99% of the restaurants practice good hygiene. Each time you eat in a clean restaurant, there is a $1\%$ chance that you will get sick, independent of your previous visits. Each time you eat in a restaurant that does not practice good hygiene, on the other hand, there is a $50\%$ chance that you will get sick, independent of your previous visits.

Question: You eat at a random restaurant and get sick. You go to the same restaurant for a second time, and you get sick again.
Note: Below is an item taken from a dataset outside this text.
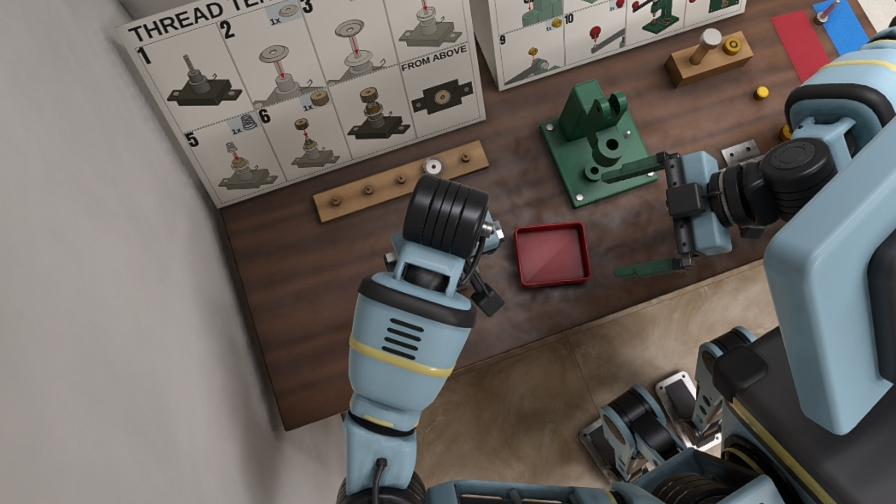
What is the probability of the restaurant practicing good hygiene?

When it is conditional independent, I am assuming the probability is the same no matter it is the 1st, 2nd, or 3rd visit.
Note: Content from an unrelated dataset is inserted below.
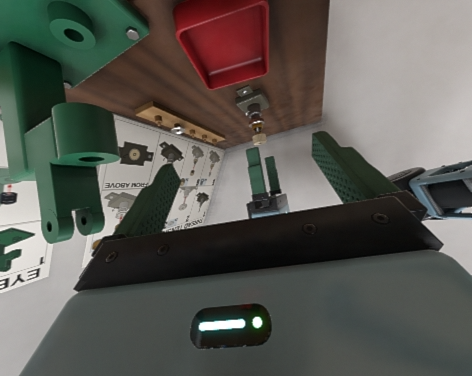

By Bayes' Theorem, $P(A\mid B)=\frac{0.99\cdot0.01}{(0.99\cdot0.01)+(0.01\cdot0.50)}\approx0.6644$.

Do I need to consider if I was sick after the first visit?

Answer 1

Assume there are $100$ restaurants, one of which doesn't practice good hygiene, and you go to each restaurant $10,000$ pairs of times. You will get sick twice in $2599$ of those pairs. Of those, $99$ times you'll have picked a restaurant with good hygiene. So the probability that you picked a restaurant that practices good hygiene is $\frac{99}{2599}$, or a little under $4\%$.

Answer 2

To get the same result in the accepted answer, we can also obtain the same result by updating Bayes' Theorem:

We know that after one visit, the probability of visiting a good-hygiene restaurant and becoming ill is $0.6644$); the probability of visiting a bad-hygiene restaurant and becoming ill would be $1-0.6644=0.3356$. If we use this as the updated restaurant choice, then we get

$P(A\mid B)=\frac{0.6644\cdot0.01}{(0.6644\cdot0.01)+(0.3356\cdot0.50)}\approx0.0381\approx\frac{99}{2599}$. Observe that the second approximation sign is there to show that this will yield the same outcome as the accepted answer (which is quite intuitive).

This method emphasizes the heart of the Bayesian approach: once we uncover new information, we update our model.